Humans can’t be trusted with data. Especially when the stakes are high, human beings have difficulty keeping their heads cool and their thinking straight. The Covid crisis has forcefully illustrated that, as it provided lively illustrations of confirmation bias (“the fact that the virus came from a Horseshoe bat proves it escaped from the Wuhan lab”), base rate neglect (“how can the vaccine be effective if a sizeable proportion of hospital uptakes is fully vaccinated?”), prevention paradoxes (“the horrific predictions of the epidemiologists never materialized, so lockdowns were unnecessary”), and many other errors of reasoning that are characteristic of our species.
The first person to clearly recognize this problem with human cognition was Francis Bacon (1561-1626). Bacon identified several cognitive biases that compromise the rational evaluation of evidence, including post hoc reasoning, confirmation bias, and the inability to distinguish between correlation and causality. For example, here is Bacon’s characterization of confirmation bias: “The human understanding when it has once adopted an opinion (either as being the received opinion or as being agreeable to itself) draws all things else to support and agree with it.” Although 400 years have passed since these words were written, they would not be out of place in a textbook entry on confirmation bias today.
Because humans are so bad at thinking, Bacon suggested they need an antidote to their biases. His articulation of that antidote is the first recognizable description of the scientific method: the process of testing hypotheses through systematic empirical observation. Methodology, as we now understand it, is basically a body of techniques designed to counter our biases. For instance, statistics addresses your tendency to overinterpret anecdotal evidence (“my grandmother smoked and never got cancer”), experimental designs keep you from interpreting correlations as causal effects (“she followed this therapy and then improved, so the therapy works”), and preregistration counters post-hoc reasoning towards your hypothesis (“…but if I delete this case and only look at these variables, the effect does exist!”).
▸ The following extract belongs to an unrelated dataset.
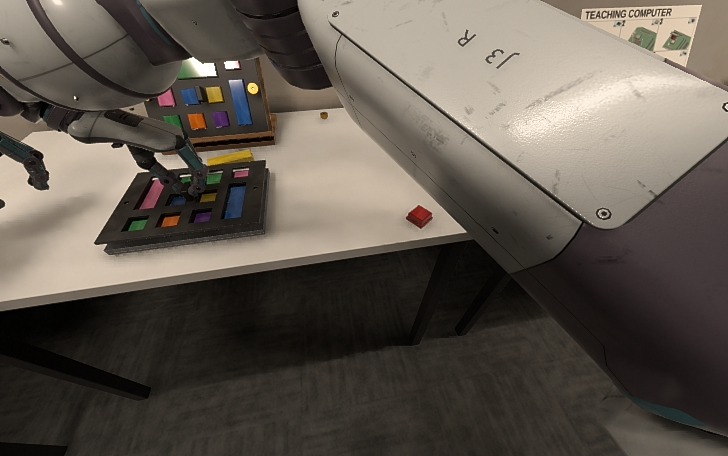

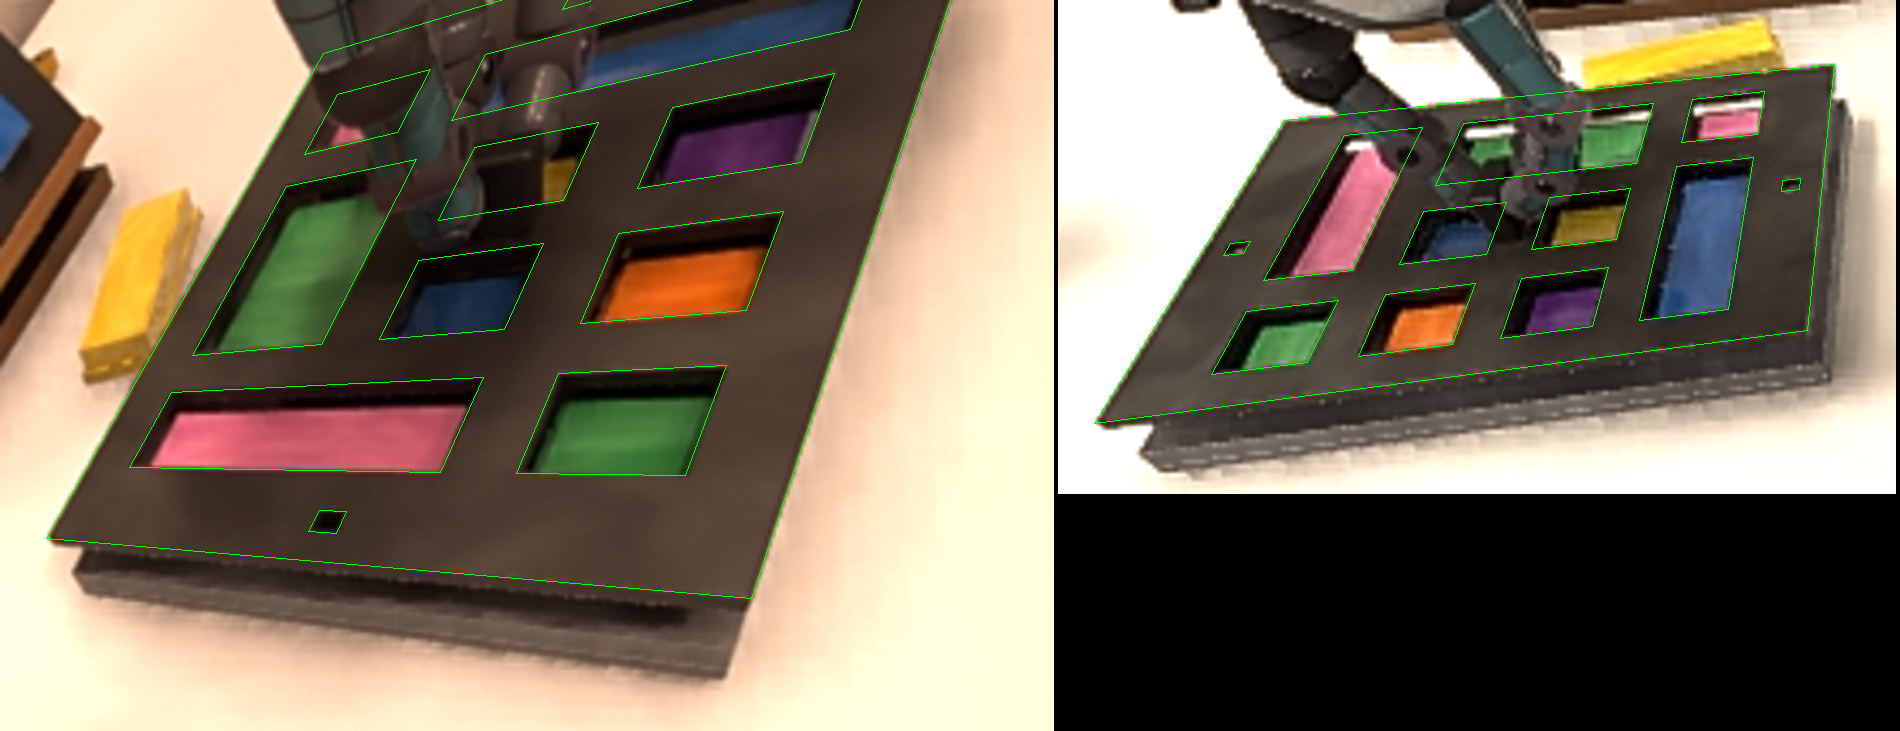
So understood, the essence of the scientific method is psychological: scientific method is what happens when human beings accept their cognitive limitations and take measures to correct those. The voluntary acceptance of restrictions to keep oneself from giving in to bad tendencies is known as a Ulysses pact. It’s named after Ulysses, the protagonist of Homer’s Odyssey, who wanted to hear the seductive Sirens’ song when sailing past them; however, because he understood that this would cause him to lose his senses, he asked his crew to bind him to the mast, so he could not jump ship to swim to the Sirens. That’s exactly what scientific methodology is: a set of methodological strictures and logical straightjackets that we voluntarily commit to, in order to keep ourselves from falling prey to our cognitive Sirens.
Note that the adoption of the scientific method is not foolproof. The replication crisis shows clearly that humans are able to fool themselves even in the presence of scientific methodology. Like crows continuously find new ways of obtaining food in an evolutionarily new urban environment, humans continuously find new ways to reinstate their cognitive biases – sometimes even by creatively reusing technology that was designed to counter these biases. That’s human nature, from a methodological point of view.